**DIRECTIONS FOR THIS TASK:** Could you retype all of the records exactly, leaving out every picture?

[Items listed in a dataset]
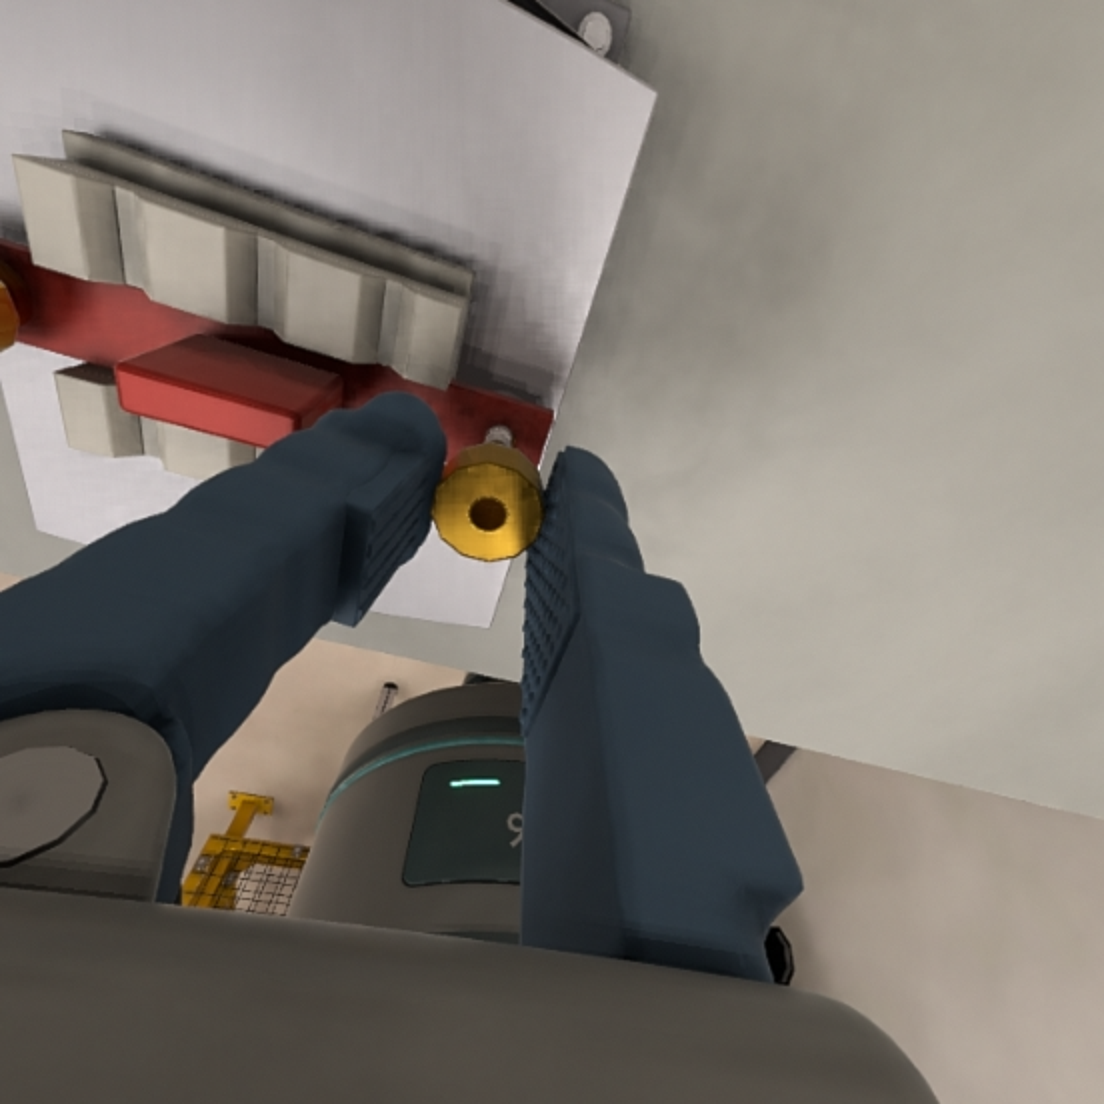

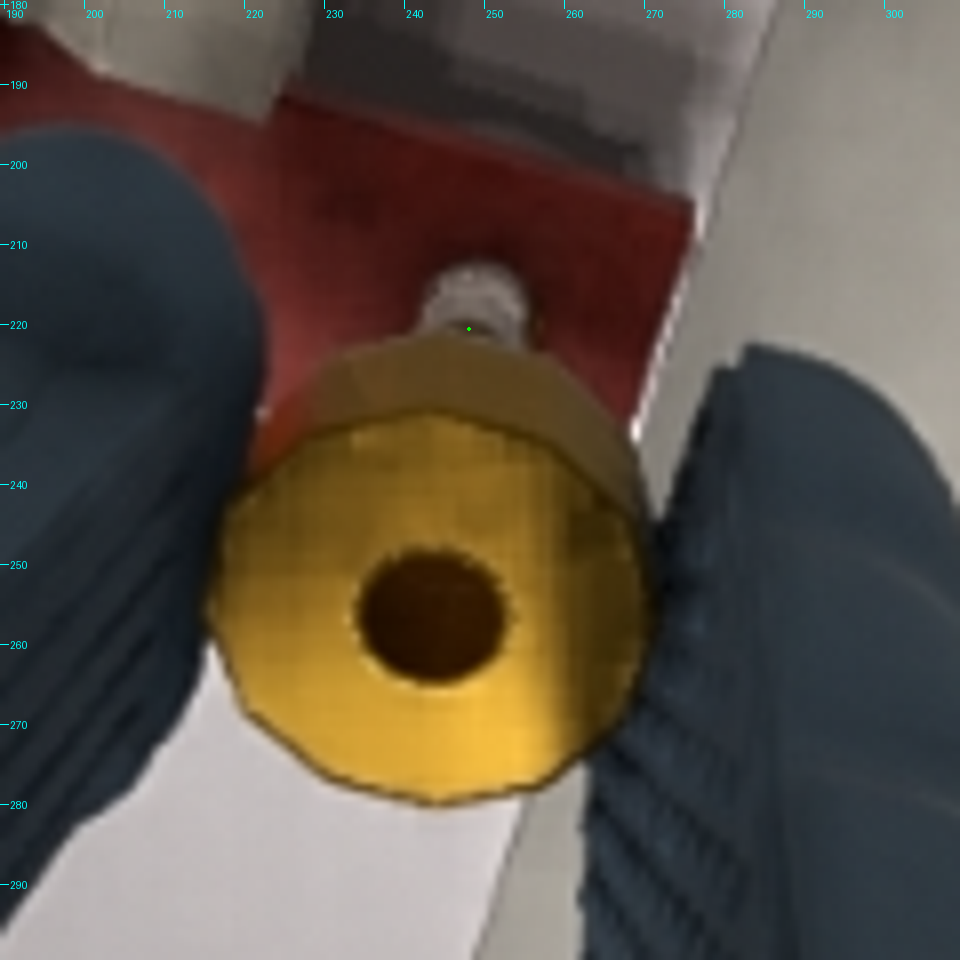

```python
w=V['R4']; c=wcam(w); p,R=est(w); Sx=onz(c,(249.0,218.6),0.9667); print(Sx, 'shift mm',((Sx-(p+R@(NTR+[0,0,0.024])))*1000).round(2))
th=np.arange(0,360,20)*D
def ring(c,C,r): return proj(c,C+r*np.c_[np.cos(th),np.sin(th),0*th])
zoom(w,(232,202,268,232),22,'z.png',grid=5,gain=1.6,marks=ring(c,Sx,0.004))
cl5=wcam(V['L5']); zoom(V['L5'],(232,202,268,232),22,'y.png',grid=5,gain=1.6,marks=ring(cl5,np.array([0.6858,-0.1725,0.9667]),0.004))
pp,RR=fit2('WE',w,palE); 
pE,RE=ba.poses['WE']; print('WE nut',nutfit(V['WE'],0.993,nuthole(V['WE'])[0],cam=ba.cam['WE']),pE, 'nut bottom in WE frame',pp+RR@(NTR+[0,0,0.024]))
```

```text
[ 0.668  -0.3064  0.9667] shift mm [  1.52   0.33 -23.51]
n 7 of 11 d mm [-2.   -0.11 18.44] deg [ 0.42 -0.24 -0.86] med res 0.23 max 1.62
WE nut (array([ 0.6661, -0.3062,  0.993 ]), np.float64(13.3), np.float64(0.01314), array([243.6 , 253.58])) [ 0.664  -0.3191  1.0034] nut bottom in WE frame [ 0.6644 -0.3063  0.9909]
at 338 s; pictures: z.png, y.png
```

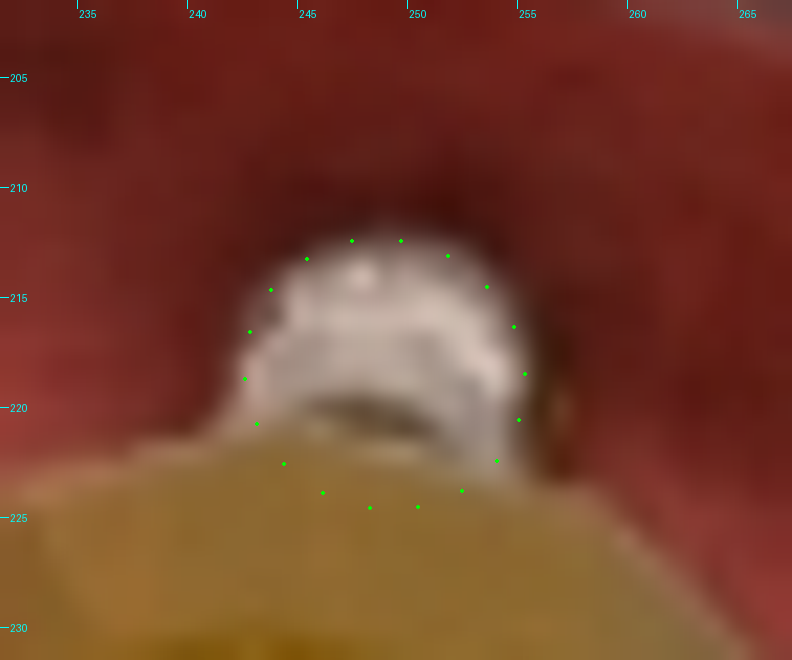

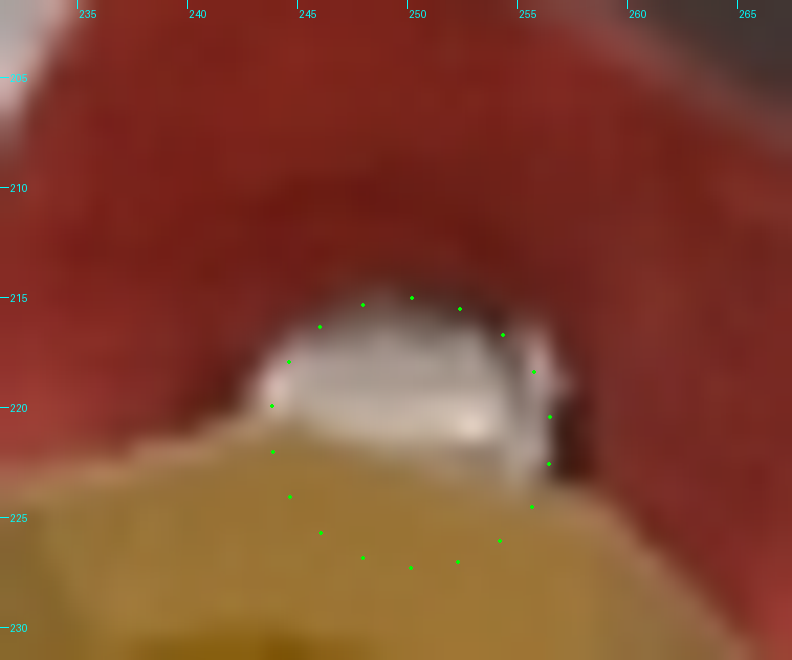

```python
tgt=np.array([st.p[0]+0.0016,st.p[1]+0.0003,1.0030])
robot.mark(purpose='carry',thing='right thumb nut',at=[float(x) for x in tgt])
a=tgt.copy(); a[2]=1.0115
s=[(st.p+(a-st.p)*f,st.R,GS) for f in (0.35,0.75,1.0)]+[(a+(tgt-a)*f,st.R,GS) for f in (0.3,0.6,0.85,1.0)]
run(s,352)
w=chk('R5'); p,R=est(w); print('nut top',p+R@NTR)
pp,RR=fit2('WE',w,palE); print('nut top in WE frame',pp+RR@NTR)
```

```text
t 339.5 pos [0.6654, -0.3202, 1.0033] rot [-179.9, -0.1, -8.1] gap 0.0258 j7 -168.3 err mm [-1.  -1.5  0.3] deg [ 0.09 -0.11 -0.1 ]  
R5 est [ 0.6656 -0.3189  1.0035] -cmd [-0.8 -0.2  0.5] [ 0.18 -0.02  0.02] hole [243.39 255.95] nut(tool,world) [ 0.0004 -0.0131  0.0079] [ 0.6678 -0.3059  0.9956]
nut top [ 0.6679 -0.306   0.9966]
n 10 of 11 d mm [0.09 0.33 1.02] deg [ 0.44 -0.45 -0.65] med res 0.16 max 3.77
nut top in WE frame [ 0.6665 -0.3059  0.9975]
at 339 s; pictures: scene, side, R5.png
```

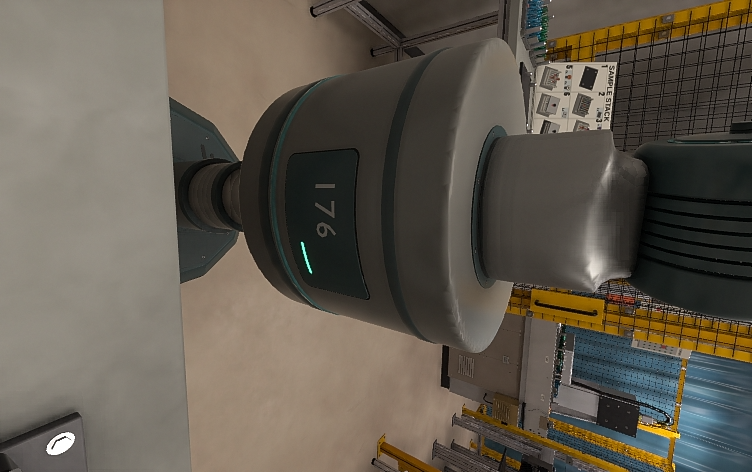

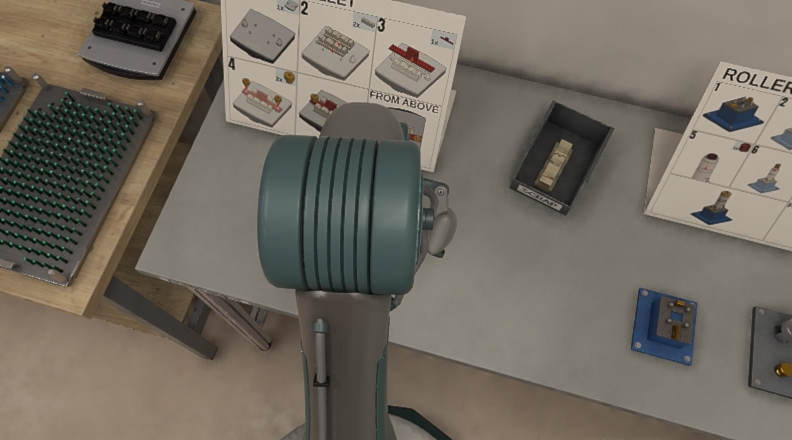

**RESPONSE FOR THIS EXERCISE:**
```python
w=V['R4']; c=wcam(w); p,R=est(w); Sx=onz(c,(249.0,218.6),0.9667); print(Sx, 'shift mm',((Sx-(p+R@(NTR+[0,0,0.024])))*1000).round(2))
th=np.arange(0,360,20)*D
def ring(c,C,r): return proj(c,C+r*np.c_[np.cos(th),np.sin(th),0*th])
zoom(w,(232,202,268,232),22,'z.png',grid=5,gain=1.6,marks=ring(c,Sx,0.004))
cl5=wcam(V['L5']); zoom(V['L5'],(232,202,268,232),22,'y.png',grid=5,gain=1.6,marks=ring(cl5,np.array([0.6858,-0.1725,0.9667]),0.004))
pp,RR=fit2('WE',w,palE); 
pE,RE=ba.poses['WE']; print('WE nut',nutfit(V['WE'],0.993,nuthole(V['WE'])[0],cam=ba.cam['WE']),pE, 'nut bottom in WE frame',pp+RR@(NTR+[0,0,0.024]))
```

```text
[ 0.668  -0.3064  0.9667] shift mm [  1.52   0.33 -23.51]
n 7 of 11 d mm [-2.   -0.11 18.44] deg [ 0.42 -0.24 -0.86] med res 0.23 max 1.62
WE nut (array([ 0.6661, -0.3062,  0.993 ]), np.float64(13.3), np.float64(0.01314), array([243.6 , 253.58])) [ 0.664  -0.3191  1.0034] nut bottom in WE frame [ 0.6644 -0.3063  0.9909]
at 338 s; pictures: z.png, y.png
```



```python
tgt=np.array([st.p[0]+0.0016,st.p[1]+0.0003,1.0030])
robot.mark(purpose='carry',thing='right thumb nut',at=[float(x) for x in tgt])
a=tgt.copy(); a[2]=1.0115
s=[(st.p+(a-st.p)*f,st.R,GS) for f in (0.35,0.75,1.0)]+[(a+(tgt-a)*f,st.R,GS) for f in (0.3,0.6,0.85,1.0)]
run(s,352)
w=chk('R5'); p,R=est(w); print('nut top',p+R@NTR)
pp,RR=fit2('WE',w,palE); print('nut top in WE frame',pp+RR@NTR)
```

```text
t 339.5 pos [0.6654, -0.3202, 1.0033] rot [-179.9, -0.1, -8.1] gap 0.0258 j7 -168.3 err mm [-1.  -1.5  0.3] deg [ 0.09 -0.11 -0.1 ]  
R5 est [ 0.6656 -0.3189  1.0035] -cmd [-0.8 -0.2  0.5] [ 0.18 -0.02  0.02] hole [243.39 255.95] nut(tool,world) [ 0.0004 -0.0131  0.0079] [ 0.6678 -0.3059  0.9956]
nut top [ 0.6679 -0.306   0.9966]
n 10 of 11 d mm [0.09 0.33 1.02] deg [ 0.44 -0.45 -0.65] med res 0.16 max 3.77
nut top in WE frame [ 0.6665 -0.3059  0.9975]
at 339 s; pictures: scene, side, R5.png
```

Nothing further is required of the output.